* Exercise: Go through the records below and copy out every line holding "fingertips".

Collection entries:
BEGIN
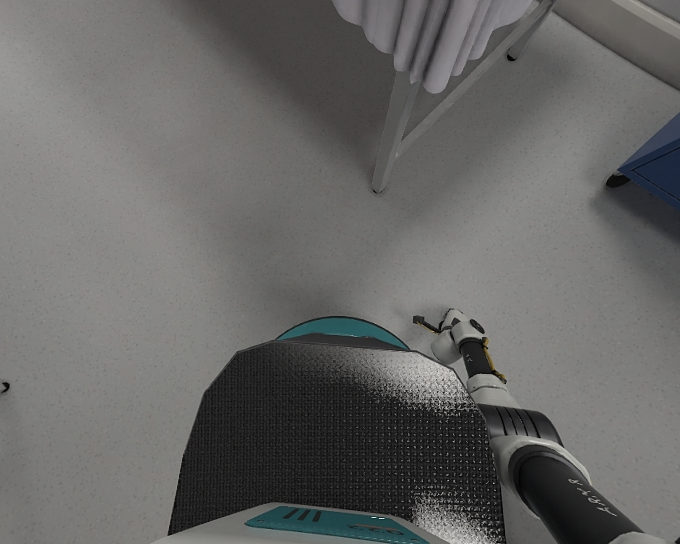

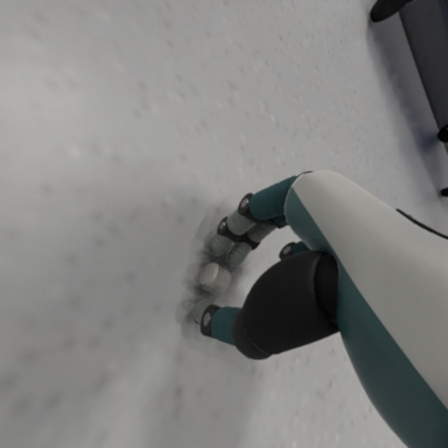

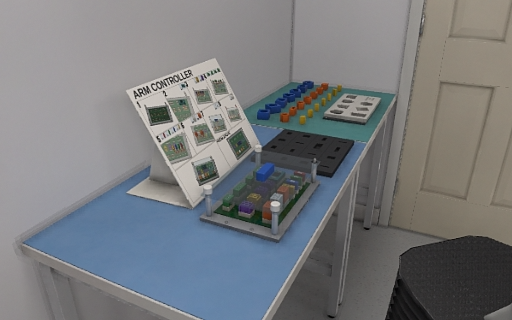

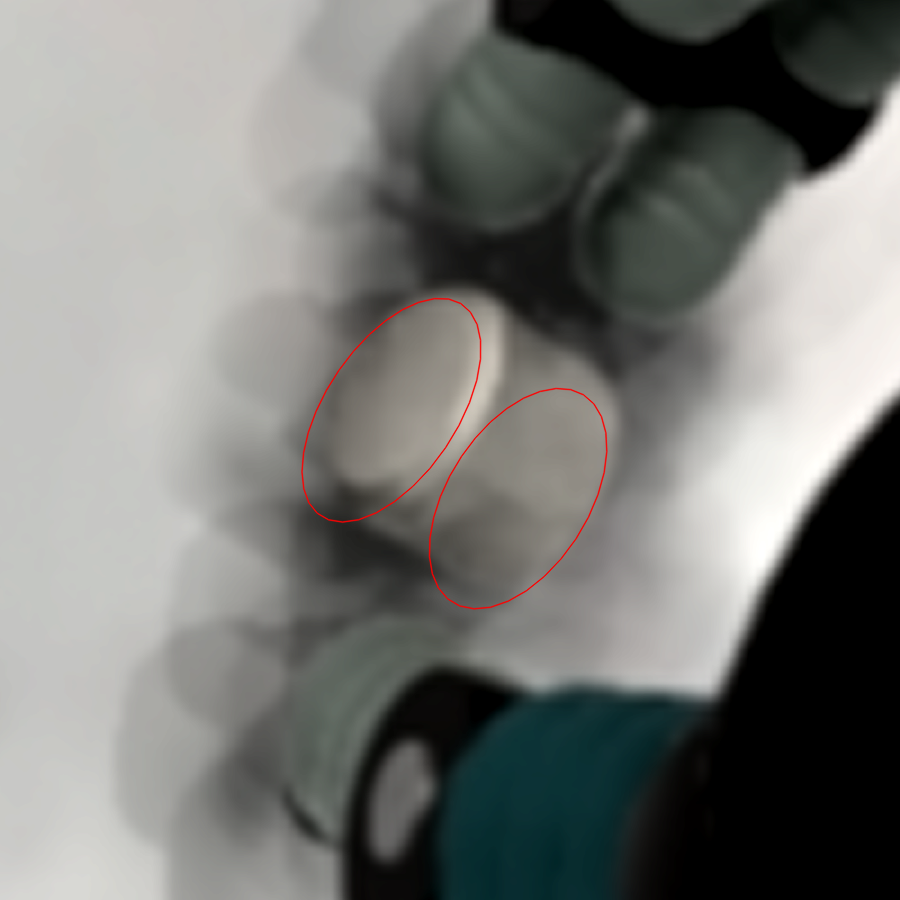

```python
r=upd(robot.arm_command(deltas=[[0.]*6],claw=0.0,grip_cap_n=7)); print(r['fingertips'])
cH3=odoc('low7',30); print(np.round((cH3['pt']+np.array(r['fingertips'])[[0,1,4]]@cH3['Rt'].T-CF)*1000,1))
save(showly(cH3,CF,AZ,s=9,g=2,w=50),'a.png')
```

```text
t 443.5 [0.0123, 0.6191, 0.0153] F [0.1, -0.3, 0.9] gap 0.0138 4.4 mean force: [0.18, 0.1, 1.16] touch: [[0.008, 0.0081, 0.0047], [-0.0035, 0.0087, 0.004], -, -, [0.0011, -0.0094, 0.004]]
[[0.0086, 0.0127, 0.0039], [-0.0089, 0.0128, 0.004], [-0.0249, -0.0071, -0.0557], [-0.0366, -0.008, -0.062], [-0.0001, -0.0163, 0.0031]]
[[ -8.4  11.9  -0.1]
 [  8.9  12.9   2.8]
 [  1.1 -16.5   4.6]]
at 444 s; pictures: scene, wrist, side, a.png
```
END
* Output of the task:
r=upd(robot.arm_command(deltas=[[0.]*6],claw=0.0,grip_cap_n=7)); print(r['fingertips'])
cH3=odoc('low7',30); print(np.round((cH3['pt']+np.array(r['fingertips'])[[0,1,4]]@cH3['Rt'].T-CF)*1000,1))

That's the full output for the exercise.